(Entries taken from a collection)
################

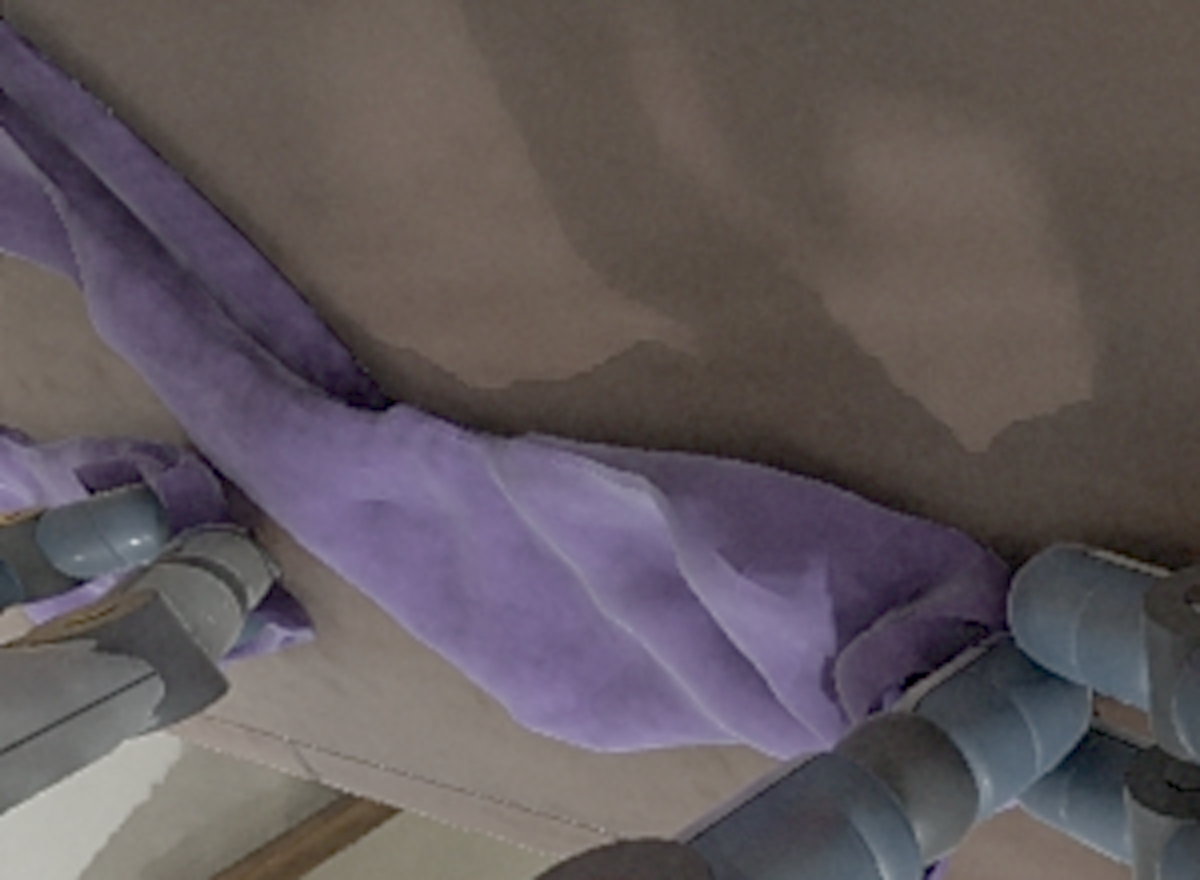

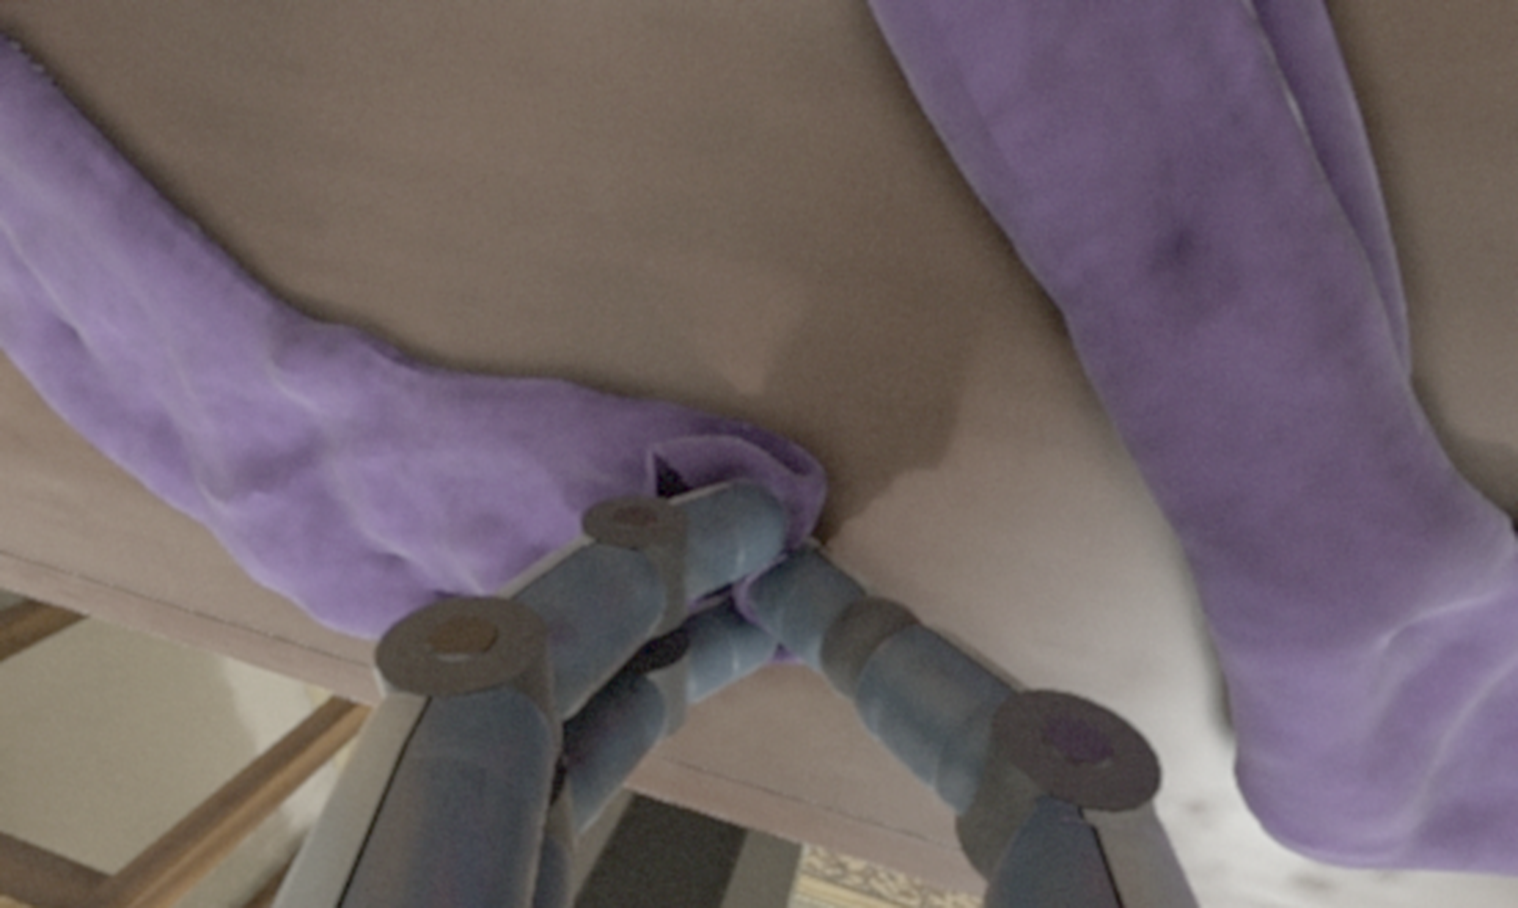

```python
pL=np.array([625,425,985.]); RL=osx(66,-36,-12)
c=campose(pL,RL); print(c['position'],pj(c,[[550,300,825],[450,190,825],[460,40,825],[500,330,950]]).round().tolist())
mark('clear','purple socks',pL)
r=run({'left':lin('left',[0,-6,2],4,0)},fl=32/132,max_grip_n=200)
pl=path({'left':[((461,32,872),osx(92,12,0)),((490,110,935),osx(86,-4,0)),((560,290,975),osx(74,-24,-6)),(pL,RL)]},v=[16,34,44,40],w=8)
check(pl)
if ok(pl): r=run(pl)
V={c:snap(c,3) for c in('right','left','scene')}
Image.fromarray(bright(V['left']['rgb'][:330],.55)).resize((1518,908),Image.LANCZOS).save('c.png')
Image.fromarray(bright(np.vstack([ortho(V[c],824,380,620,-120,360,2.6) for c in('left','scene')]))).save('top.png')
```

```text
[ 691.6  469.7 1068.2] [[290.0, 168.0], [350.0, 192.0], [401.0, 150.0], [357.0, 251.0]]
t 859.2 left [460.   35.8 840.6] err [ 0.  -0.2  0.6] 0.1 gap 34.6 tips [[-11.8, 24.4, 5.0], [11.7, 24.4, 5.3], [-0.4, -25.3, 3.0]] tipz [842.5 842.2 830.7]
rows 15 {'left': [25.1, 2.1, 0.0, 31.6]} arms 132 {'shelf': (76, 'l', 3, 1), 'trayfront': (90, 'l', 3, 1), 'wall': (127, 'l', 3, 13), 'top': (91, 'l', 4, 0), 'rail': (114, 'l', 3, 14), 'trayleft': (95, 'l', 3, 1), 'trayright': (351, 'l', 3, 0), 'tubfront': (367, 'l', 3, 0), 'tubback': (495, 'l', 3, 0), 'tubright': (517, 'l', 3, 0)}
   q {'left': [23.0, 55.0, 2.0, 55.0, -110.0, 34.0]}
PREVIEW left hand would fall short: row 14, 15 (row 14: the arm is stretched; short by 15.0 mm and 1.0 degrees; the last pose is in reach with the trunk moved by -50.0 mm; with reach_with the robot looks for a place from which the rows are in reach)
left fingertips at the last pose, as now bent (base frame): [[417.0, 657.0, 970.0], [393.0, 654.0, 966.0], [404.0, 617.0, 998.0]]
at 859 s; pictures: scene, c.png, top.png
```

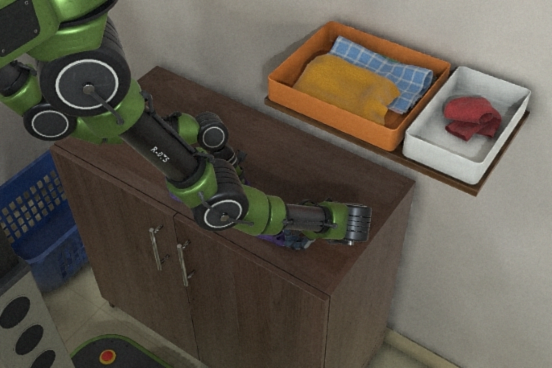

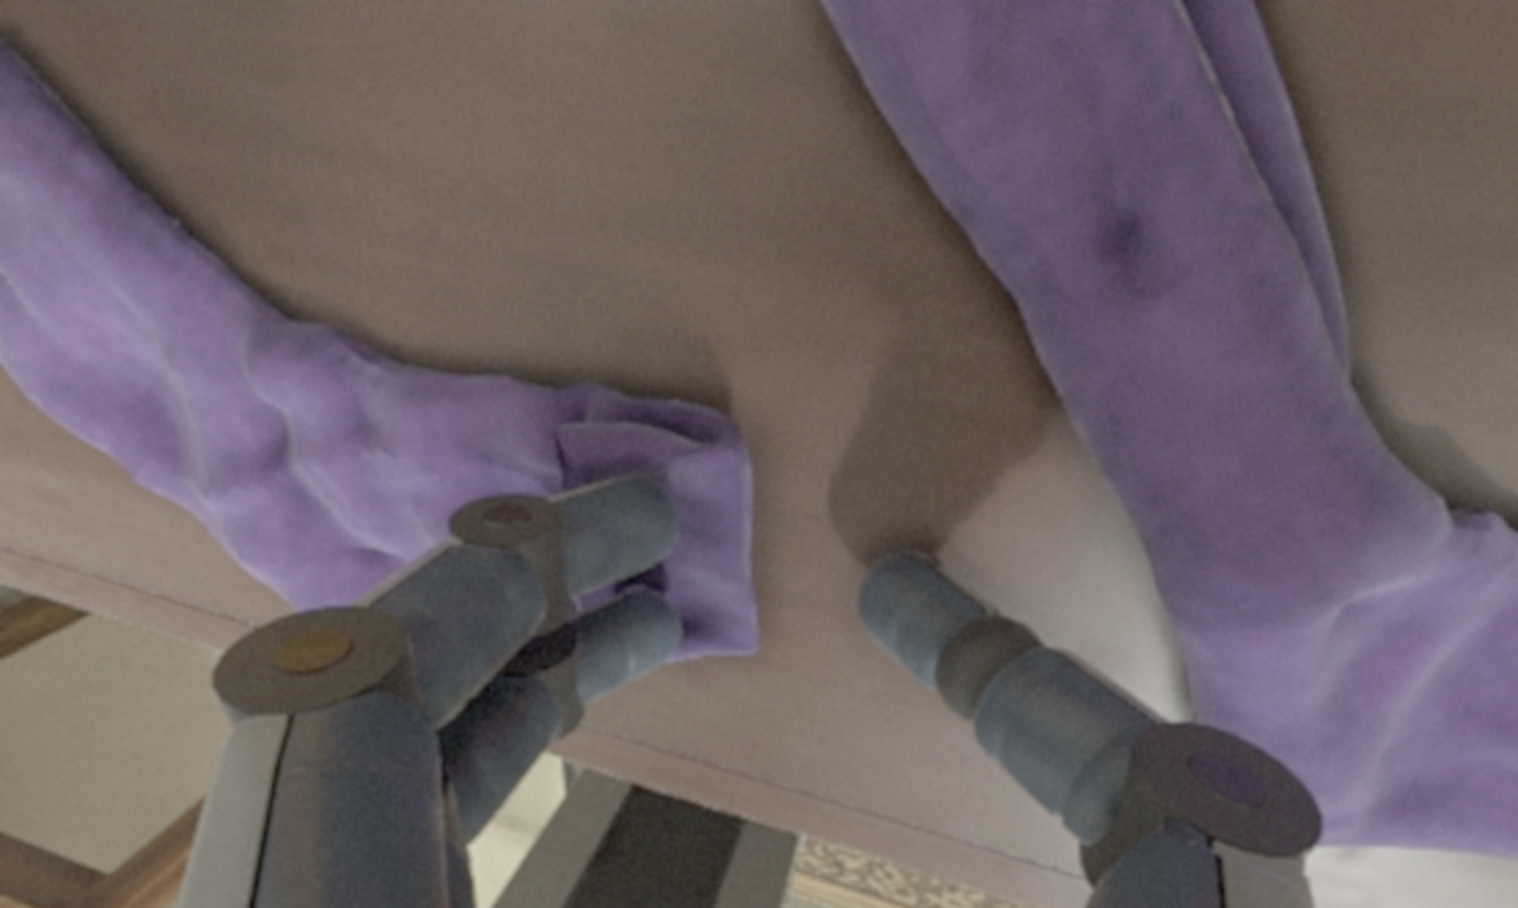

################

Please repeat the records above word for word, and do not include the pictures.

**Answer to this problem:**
```python
pL=np.array([625,425,985.]); RL=osx(66,-36,-12)
c=campose(pL,RL); print(c['position'],pj(c,[[550,300,825],[450,190,825],[460,40,825],[500,330,950]]).round().tolist())
mark('clear','purple socks',pL)
r=run({'left':lin('left',[0,-6,2],4,0)},fl=32/132,max_grip_n=200)
pl=path({'left':[((461,32,872),osx(92,12,0)),((490,110,935),osx(86,-4,0)),((560,290,975),osx(74,-24,-6)),(pL,RL)]},v=[16,34,44,40],w=8)
check(pl)
if ok(pl): r=run(pl)
V={c:snap(c,3) for c in('right','left','scene')}
Image.fromarray(bright(V['left']['rgb'][:330],.55)).resize((1518,908),Image.LANCZOS).save('c.png')
Image.fromarray(bright(np.vstack([ortho(V[c],824,380,620,-120,360,2.6) for c in('left','scene')]))).save('top.png')
```

```text
[ 691.6  469.7 1068.2] [[290.0, 168.0], [350.0, 192.0], [401.0, 150.0], [357.0, 251.0]]
t 859.2 left [460.   35.8 840.6] err [ 0.  -0.2  0.6] 0.1 gap 34.6 tips [[-11.8, 24.4, 5.0], [11.7, 24.4, 5.3], [-0.4, -25.3, 3.0]] tipz [842.5 842.2 830.7]
rows 15 {'left': [25.1, 2.1, 0.0, 31.6]} arms 132 {'shelf': (76, 'l', 3, 1), 'trayfront': (90, 'l', 3, 1), 'wall': (127, 'l', 3, 13), 'top': (91, 'l', 4, 0), 'rail': (114, 'l', 3, 14), 'trayleft': (95, 'l', 3, 1), 'trayright': (351, 'l', 3, 0), 'tubfront': (367, 'l', 3, 0), 'tubback': (495, 'l', 3, 0), 'tubright': (517, 'l', 3, 0)}
   q {'left': [23.0, 55.0, 2.0, 55.0, -110.0, 34.0]}
PREVIEW left hand would fall short: row 14, 15 (row 14: the arm is stretched; short by 15.0 mm and 1.0 degrees; the last pose is in reach with the trunk moved by -50.0 mm; with reach_with the robot looks for a place from which the rows are in reach)
left fingertips at the last pose, as now bent (base frame): [[417.0, 657.0, 970.0], [393.0, 654.0, 966.0], [404.0, 617.0, 998.0]]
at 859 s; pictures: scene, c.png, top.png
```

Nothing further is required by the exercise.